Влияние географических особенностей

 

Большинство арийцев покинули свои дома на юге России ради равнин Центральной Азии, там остались только близкородственные иранцам скифы и немногие истинные арийцы. Гирканийцы поселились на северных склонах горного массива Альборц и на прибрежной равнине у его подножия, к югу от моря, которому они дали название. Эта равнина, расположенная слегка ниже уровня моря и ежегодно заливаемая ливневыми дождями на высоту до полутора метров, находилась в субтропическом поясе, но густые леса на склонах гор давали приют охотящимся львам и тиграм. Другие иранцы поднялись на нагорье, окруженное со всех сторон горами. На западе возвышались горы Загрос, на севере – Альборц. На востоке плато неуклонно поднималось к крыше мира в Гималаях, в то время как более низкая горная цепь отделяла его от южного океана. Внутри этого кольца более мелкие горные хребты делили его на части, которые отличались лишь сочетанием в них обычных элементов – гор, пустынь и плодородных земель.

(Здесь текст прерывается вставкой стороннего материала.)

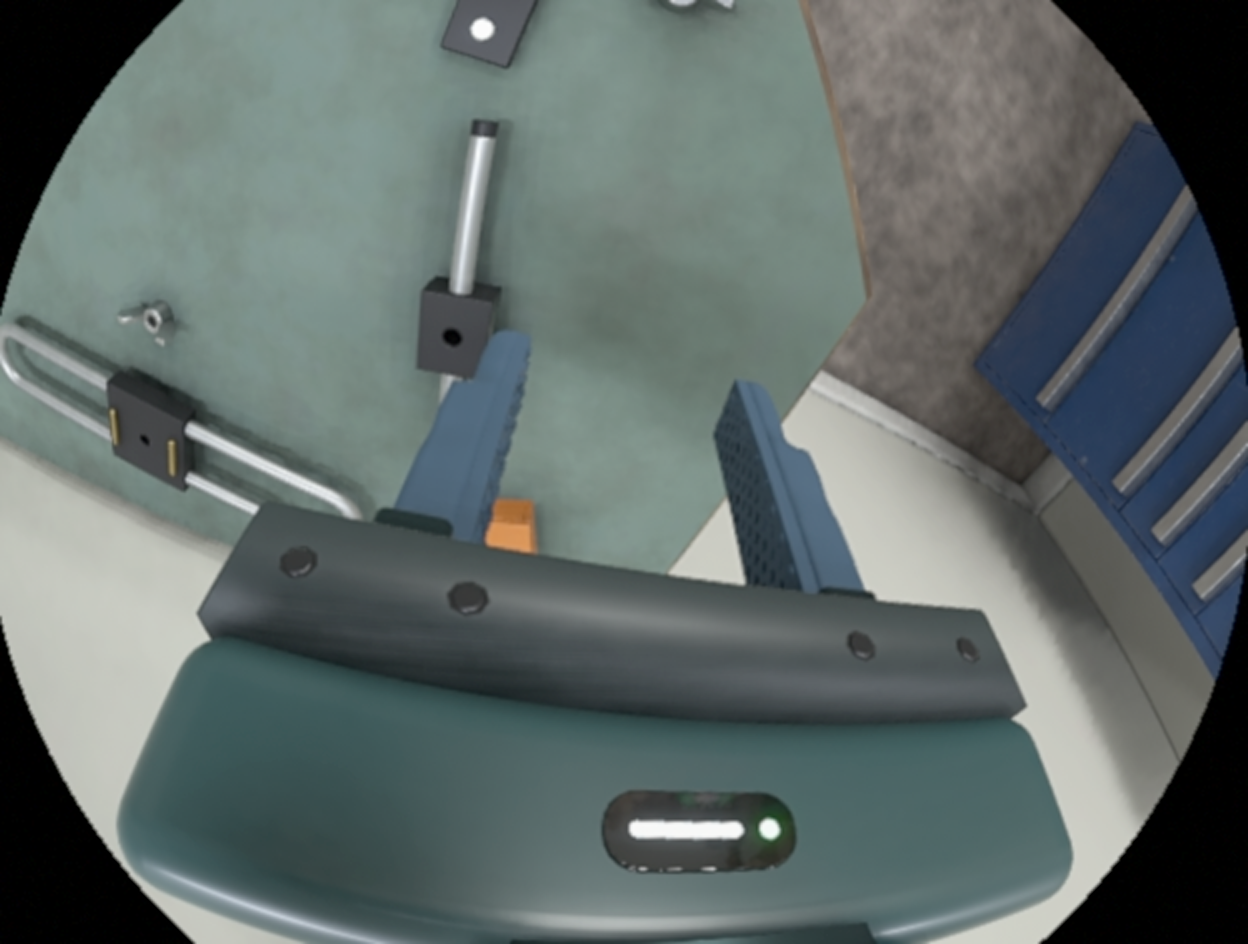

В центре были расположены большие, трудные для преодоления пустыни, покрытые отчасти солеными озерами, отчасти коричневато‑красной, пропитанной солью почвой. Такими же бесплодными были и горы, обычно лишенные деревьев или даже кустов. Между горами и пустыней была хорошая земля, нуждавшаяся только в воде – но вода была редким и драгоценным сокровищем. Если горы защищали от потенциальных врагов, они также преграждали путь дождям; лишь через такие перевалы, как перевал между Рештом (город в Иране, административный центр провинции Гилян. – Пер. ) и Казвином (город на севере Ирана. – Пер. ), могли проникнуть немногие облака. Здесь количество осадков могло достигнуть двадцати сантиметров; в других местах, таких как Исфаган, – десяти сантиметров или того меньше. Нигде этих осадков не было достаточно, чтобы вызрел урожай, но, к счастью, с гор текли тающие снега.

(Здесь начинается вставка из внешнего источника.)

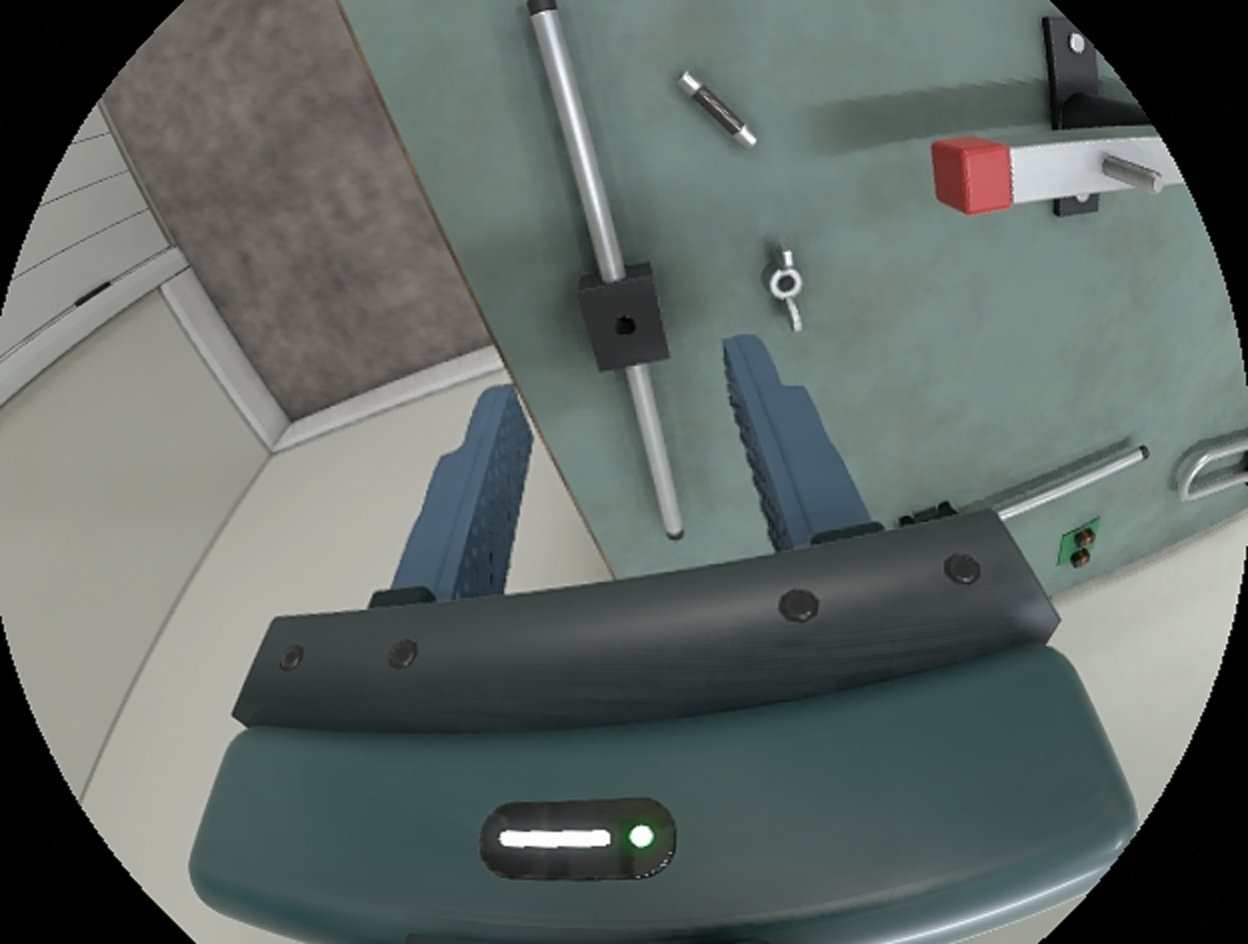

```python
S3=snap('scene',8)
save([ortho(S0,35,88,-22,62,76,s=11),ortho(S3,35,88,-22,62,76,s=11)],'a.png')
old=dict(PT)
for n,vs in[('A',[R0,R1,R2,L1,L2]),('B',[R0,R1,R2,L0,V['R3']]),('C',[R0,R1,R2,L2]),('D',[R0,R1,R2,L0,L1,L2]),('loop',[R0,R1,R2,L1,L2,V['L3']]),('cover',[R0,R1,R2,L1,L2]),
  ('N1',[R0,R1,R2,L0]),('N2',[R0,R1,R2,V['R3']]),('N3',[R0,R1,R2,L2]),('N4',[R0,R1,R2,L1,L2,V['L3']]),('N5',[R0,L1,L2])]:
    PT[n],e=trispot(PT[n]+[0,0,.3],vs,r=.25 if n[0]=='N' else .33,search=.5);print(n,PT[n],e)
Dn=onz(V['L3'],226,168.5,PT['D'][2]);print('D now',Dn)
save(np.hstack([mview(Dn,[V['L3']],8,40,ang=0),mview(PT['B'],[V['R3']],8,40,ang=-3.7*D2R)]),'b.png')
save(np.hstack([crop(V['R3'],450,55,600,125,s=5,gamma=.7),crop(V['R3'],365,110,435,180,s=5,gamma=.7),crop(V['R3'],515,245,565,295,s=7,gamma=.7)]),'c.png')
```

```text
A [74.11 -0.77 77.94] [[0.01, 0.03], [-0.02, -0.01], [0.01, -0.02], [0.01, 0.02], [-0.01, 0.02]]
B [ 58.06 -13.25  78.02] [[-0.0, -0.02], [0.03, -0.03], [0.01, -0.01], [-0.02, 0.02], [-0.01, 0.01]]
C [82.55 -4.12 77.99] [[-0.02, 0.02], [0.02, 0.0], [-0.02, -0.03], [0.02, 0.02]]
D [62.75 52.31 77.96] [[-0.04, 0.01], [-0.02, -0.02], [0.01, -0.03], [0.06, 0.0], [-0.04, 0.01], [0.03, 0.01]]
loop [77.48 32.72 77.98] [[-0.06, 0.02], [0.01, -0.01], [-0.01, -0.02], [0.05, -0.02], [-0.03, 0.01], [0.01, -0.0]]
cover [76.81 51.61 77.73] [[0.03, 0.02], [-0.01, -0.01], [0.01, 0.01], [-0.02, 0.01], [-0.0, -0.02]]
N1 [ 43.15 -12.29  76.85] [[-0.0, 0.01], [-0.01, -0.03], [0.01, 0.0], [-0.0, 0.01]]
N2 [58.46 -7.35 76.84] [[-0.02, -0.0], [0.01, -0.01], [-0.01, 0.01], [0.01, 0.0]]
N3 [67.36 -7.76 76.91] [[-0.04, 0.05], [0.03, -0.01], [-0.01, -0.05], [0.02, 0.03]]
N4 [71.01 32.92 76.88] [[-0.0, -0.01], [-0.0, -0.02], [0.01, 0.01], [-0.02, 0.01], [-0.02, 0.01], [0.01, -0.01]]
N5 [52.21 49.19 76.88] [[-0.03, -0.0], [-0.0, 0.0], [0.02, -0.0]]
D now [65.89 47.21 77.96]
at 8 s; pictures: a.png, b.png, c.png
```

В течение большей части года солнце нещадно палило с безоблачного неба. К сентябрю воздух немного охлаждался, к ноябрю ночи становились неприятно холодными. За осенними дождями приходили туманы и снега и, наконец, яростные снежные бури; они спускались с гор все ниже и ниже, пока не достигали равнины. Полуденное солнце – когда оно было видно – оставалось жарким и согревало страдальцев, замерзших ночью. К январю перевалы становились непроходимыми, и деревни, спрятанные в снегах, оказывались в зимней изоляции. Весной снега таяли почти без предупреждения. Вода от растаявшего снега стекала вниз по голым склонам, размывая тропинки и снова изолируя жителей деревни от окружающего мира. Русла рек заполнялись ревущими потоками, каждую драгоценную каплю которых использовали в ирригационных канавах до тех пор, пока русла рек не высыхали. После этого воду искали в кажущихся обезвоженными горах; чтобы драгоценная влага не пропала, испарившись, ее необходимо было спрятать под землю в qanats. Таким образом ценой колоссальных затрат времени и труда для обработки у бывшей пустыни отвоевывали еще несколько квадратных метров земли.

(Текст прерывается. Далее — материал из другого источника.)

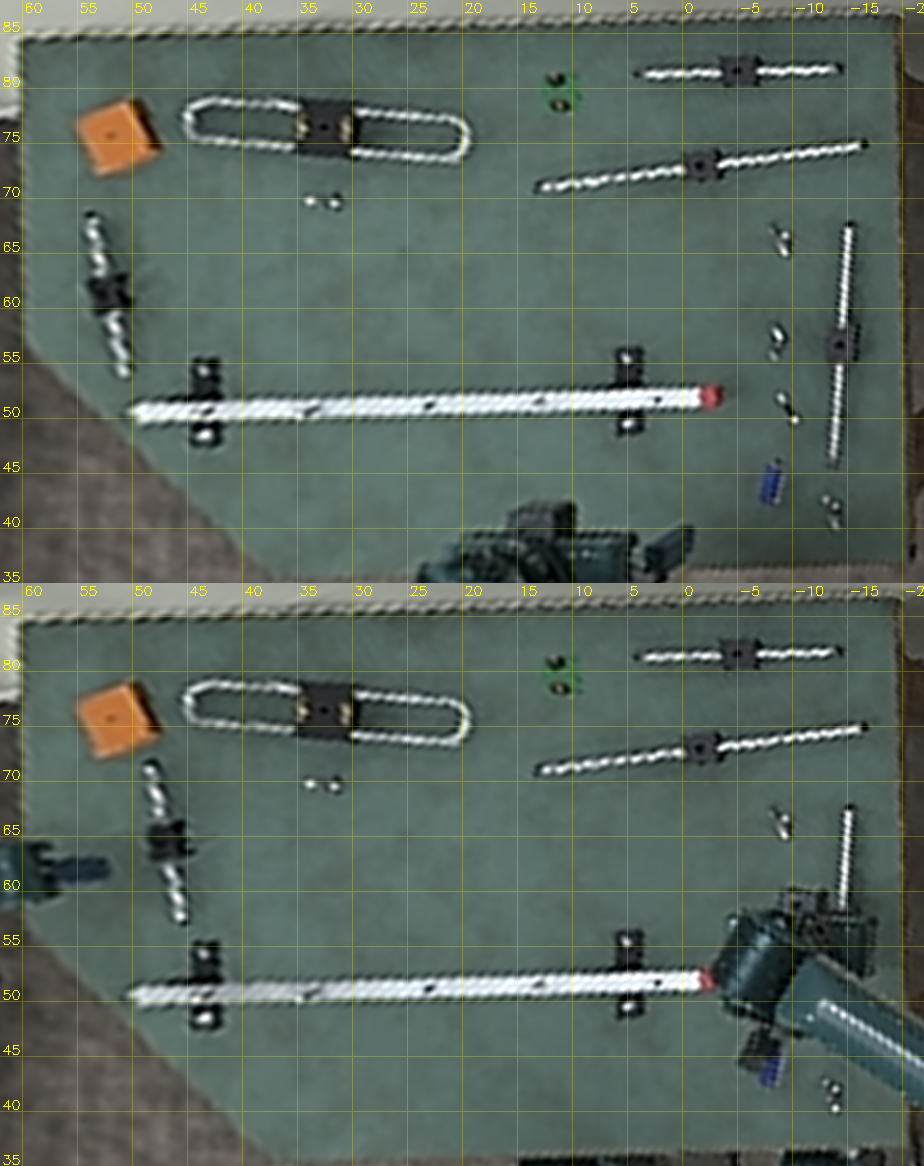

Эти непрекращающиеся поиски воды оставили неизгладимый отпечаток на мышлении персов. В священной Авесте, поющей гимн Анахите, богине тысячи ручьев, и более поздней поэзии, воспевающей радость бегущего ручья и цветущего сада, эта тема постоянно повторяется. Для чужеземцев из более счастливых краев реки могут казаться незначительными, ряды тополей, кипарисов и платанов – редкими, садовый «рай» – чахлым. Чтобы сделать их прекрасными, необходим контраст с пустыней, голой равниной и заснеженными вершинами гор.